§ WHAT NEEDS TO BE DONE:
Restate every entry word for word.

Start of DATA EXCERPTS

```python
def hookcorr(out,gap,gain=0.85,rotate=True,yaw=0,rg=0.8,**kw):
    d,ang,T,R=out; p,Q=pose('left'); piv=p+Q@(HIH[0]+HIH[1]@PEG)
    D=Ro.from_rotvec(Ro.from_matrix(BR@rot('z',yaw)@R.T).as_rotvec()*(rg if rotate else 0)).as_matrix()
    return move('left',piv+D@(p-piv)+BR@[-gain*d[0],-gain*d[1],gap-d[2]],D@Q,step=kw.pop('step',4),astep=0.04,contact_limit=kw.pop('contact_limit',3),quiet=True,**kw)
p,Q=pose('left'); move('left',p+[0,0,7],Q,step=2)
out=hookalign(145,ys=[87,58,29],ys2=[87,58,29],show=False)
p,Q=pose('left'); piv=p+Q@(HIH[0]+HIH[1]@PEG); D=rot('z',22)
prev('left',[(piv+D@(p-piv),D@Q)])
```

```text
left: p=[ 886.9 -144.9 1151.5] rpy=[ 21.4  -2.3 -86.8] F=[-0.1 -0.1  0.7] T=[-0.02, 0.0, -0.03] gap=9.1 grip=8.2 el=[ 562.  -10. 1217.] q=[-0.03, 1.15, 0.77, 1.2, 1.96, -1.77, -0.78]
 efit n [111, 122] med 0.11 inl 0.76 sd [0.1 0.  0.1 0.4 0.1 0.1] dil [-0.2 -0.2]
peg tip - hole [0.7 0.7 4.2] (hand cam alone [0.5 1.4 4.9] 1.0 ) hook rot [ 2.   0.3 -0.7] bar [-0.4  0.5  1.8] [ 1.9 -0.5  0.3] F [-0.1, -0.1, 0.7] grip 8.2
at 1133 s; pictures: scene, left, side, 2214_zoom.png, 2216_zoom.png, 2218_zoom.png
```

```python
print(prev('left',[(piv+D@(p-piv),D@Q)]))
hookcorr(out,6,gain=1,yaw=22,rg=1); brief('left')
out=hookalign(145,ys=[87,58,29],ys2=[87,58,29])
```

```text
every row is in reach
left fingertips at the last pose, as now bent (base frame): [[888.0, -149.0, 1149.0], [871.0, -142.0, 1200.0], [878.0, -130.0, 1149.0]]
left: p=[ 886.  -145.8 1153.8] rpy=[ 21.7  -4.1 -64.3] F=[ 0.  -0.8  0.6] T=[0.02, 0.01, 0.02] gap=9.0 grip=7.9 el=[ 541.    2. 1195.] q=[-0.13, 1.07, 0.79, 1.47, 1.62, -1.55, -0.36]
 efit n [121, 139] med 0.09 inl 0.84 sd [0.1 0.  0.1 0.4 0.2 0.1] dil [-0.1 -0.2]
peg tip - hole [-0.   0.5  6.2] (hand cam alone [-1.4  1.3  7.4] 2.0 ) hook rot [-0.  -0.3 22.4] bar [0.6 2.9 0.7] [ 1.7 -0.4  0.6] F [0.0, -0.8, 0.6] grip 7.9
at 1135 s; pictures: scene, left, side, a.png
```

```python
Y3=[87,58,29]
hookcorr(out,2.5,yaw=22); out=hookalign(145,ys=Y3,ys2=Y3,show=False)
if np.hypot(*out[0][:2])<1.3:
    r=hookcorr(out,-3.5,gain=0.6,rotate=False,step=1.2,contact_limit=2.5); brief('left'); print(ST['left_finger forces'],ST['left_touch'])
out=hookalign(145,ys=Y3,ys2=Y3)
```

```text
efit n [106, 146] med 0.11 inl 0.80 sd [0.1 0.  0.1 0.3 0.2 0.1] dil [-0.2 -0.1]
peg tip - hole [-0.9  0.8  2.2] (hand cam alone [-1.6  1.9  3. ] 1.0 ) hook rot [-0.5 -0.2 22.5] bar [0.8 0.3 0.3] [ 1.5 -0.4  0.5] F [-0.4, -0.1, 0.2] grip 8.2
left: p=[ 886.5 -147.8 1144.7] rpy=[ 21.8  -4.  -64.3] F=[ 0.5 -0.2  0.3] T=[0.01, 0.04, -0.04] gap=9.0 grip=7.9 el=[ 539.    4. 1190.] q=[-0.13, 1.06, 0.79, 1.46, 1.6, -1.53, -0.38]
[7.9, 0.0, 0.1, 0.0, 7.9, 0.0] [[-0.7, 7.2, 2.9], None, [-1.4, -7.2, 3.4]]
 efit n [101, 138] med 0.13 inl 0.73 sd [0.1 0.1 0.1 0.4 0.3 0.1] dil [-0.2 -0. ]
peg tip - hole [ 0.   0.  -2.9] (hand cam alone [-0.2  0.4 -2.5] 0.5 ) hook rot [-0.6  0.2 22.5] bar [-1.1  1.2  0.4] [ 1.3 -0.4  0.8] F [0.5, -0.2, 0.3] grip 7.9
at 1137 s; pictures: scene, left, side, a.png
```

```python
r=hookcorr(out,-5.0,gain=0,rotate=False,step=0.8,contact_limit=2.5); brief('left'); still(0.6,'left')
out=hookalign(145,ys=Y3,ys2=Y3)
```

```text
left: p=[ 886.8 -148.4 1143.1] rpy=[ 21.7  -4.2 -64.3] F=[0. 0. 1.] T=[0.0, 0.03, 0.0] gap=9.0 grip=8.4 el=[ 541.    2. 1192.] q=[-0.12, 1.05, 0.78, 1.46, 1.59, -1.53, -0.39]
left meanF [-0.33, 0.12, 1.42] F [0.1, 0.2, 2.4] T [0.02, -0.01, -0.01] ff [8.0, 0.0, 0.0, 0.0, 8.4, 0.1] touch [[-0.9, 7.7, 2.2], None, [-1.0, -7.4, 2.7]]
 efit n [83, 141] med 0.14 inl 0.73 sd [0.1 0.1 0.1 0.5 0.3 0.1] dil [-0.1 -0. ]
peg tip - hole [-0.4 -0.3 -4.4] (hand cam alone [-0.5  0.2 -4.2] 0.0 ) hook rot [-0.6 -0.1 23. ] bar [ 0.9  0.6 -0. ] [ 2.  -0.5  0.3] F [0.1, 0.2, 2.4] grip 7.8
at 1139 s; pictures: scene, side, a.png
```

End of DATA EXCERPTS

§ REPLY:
```python
def hookcorr(out,gap,gain=0.85,rotate=True,yaw=0,rg=0.8,**kw):
    d,ang,T,R=out; p,Q=pose('left'); piv=p+Q@(HIH[0]+HIH[1]@PEG)
    D=Ro.from_rotvec(Ro.from_matrix(BR@rot('z',yaw)@R.T).as_rotvec()*(rg if rotate else 0)).as_matrix()
    return move('left',piv+D@(p-piv)+BR@[-gain*d[0],-gain*d[1],gap-d[2]],D@Q,step=kw.pop('step',4),astep=0.04,contact_limit=kw.pop('contact_limit',3),quiet=True,**kw)
p,Q=pose('left'); move('left',p+[0,0,7],Q,step=2)
out=hookalign(145,ys=[87,58,29],ys2=[87,58,29],show=False)
p,Q=pose('left'); piv=p+Q@(HIH[0]+HIH[1]@PEG); D=rot('z',22)
prev('left',[(piv+D@(p-piv),D@Q)])
```

```text
left: p=[ 886.9 -144.9 1151.5] rpy=[ 21.4  -2.3 -86.8] F=[-0.1 -0.1  0.7] T=[-0.02, 0.0, -0.03] gap=9.1 grip=8.2 el=[ 562.  -10. 1217.] q=[-0.03, 1.15, 0.77, 1.2, 1.96, -1.77, -0.78]
 efit n [111, 122] med 0.11 inl 0.76 sd [0.1 0.  0.1 0.4 0.1 0.1] dil [-0.2 -0.2]
peg tip - hole [0.7 0.7 4.2] (hand cam alone [0.5 1.4 4.9] 1.0 ) hook rot [ 2.   0.3 -0.7] bar [-0.4  0.5  1.8] [ 1.9 -0.5  0.3] F [-0.1, -0.1, 0.7] grip 8.2
at 1133 s; pictures: scene, left, side, 2214_zoom.png, 2216_zoom.png, 2218_zoom.png
```

```python
print(prev('left',[(piv+D@(p-piv),D@Q)]))
hookcorr(out,6,gain=1,yaw=22,rg=1); brief('left')
out=hookalign(145,ys=[87,58,29],ys2=[87,58,29])
```

```text
every row is in reach
left fingertips at the last pose, as now bent (base frame): [[888.0, -149.0, 1149.0], [871.0, -142.0, 1200.0], [878.0, -130.0, 1149.0]]
left: p=[ 886.  -145.8 1153.8] rpy=[ 21.7  -4.1 -64.3] F=[ 0.  -0.8  0.6] T=[0.02, 0.01, 0.02] gap=9.0 grip=7.9 el=[ 541.    2. 1195.] q=[-0.13, 1.07, 0.79, 1.47, 1.62, -1.55, -0.36]
 efit n [121, 139] med 0.09 inl 0.84 sd [0.1 0.  0.1 0.4 0.2 0.1] dil [-0.1 -0.2]
peg tip - hole [-0.   0.5  6.2] (hand cam alone [-1.4  1.3  7.4] 2.0 ) hook rot [-0.  -0.3 22.4] bar [0.6 2.9 0.7] [ 1.7 -0.4  0.6] F [0.0, -0.8, 0.6] grip 7.9
at 1135 s; pictures: scene, left, side, a.png
```

```python
Y3=[87,58,29]
hookcorr(out,2.5,yaw=22); out=hookalign(145,ys=Y3,ys2=Y3,show=False)
if np.hypot(*out[0][:2])<1.3:
    r=hookcorr(out,-3.5,gain=0.6,rotate=False,step=1.2,contact_limit=2.5); brief('left'); print(ST['left_finger forces'],ST['left_touch'])
out=hookalign(145,ys=Y3,ys2=Y3)
```

```text
efit n [106, 146] med 0.11 inl 0.80 sd [0.1 0.  0.1 0.3 0.2 0.1] dil [-0.2 -0.1]
peg tip - hole [-0.9  0.8  2.2] (hand cam alone [-1.6  1.9  3. ] 1.0 ) hook rot [-0.5 -0.2 22.5] bar [0.8 0.3 0.3] [ 1.5 -0.4  0.5] F [-0.4, -0.1, 0.2] grip 8.2
left: p=[ 886.5 -147.8 1144.7] rpy=[ 21.8  -4.  -64.3] F=[ 0.5 -0.2  0.3] T=[0.01, 0.04, -0.04] gap=9.0 grip=7.9 el=[ 539.    4. 1190.] q=[-0.13, 1.06, 0.79, 1.46, 1.6, -1.53, -0.38]
[7.9, 0.0, 0.1, 0.0, 7.9, 0.0] [[-0.7, 7.2, 2.9], None, [-1.4, -7.2, 3.4]]
 efit n [101, 138] med 0.13 inl 0.73 sd [0.1 0.1 0.1 0.4 0.3 0.1] dil [-0.2 -0. ]
peg tip - hole [ 0.   0.  -2.9] (hand cam alone [-0.2  0.4 -2.5] 0.5 ) hook rot [-0.6  0.2 22.5] bar [-1.1  1.2  0.4] [ 1.3 -0.4  0.8] F [0.5, -0.2, 0.3] grip 7.9
at 1137 s; pictures: scene, left, side, a.png
```

```python
r=hookcorr(out,-5.0,gain=0,rotate=False,step=0.8,contact_limit=2.5); brief('left'); still(0.6,'left')
out=hookalign(145,ys=Y3,ys2=Y3)
```

```text
left: p=[ 886.8 -148.4 1143.1] rpy=[ 21.7  -4.2 -64.3] F=[0. 0. 1.] T=[0.0, 0.03, 0.0] gap=9.0 grip=8.4 el=[ 541.    2. 1192.] q=[-0.12, 1.05, 0.78, 1.46, 1.59, -1.53, -0.39]
left meanF [-0.33, 0.12, 1.42] F [0.1, 0.2, 2.4] T [0.02, -0.01, -0.01] ff [8.0, 0.0, 0.0, 0.0, 8.4, 0.1] touch [[-0.9, 7.7, 2.2], None, [-1.0, -7.4, 2.7]]
 efit n [83, 141] med 0.14 inl 0.73 sd [0.1 0.1 0.1 0.5 0.3 0.1] dil [-0.1 -0. ]
peg tip - hole [-0.4 -0.3 -4.4] (hand cam alone [-0.5  0.2 -4.2] 0.0 ) hook rot [-0.6 -0.1 23. ] bar [ 0.9  0.6 -0. ] [ 2.  -0.5  0.3] F [0.1, 0.2, 2.4] grip 7.8
at 1139 s; pictures: scene, side, a.png
```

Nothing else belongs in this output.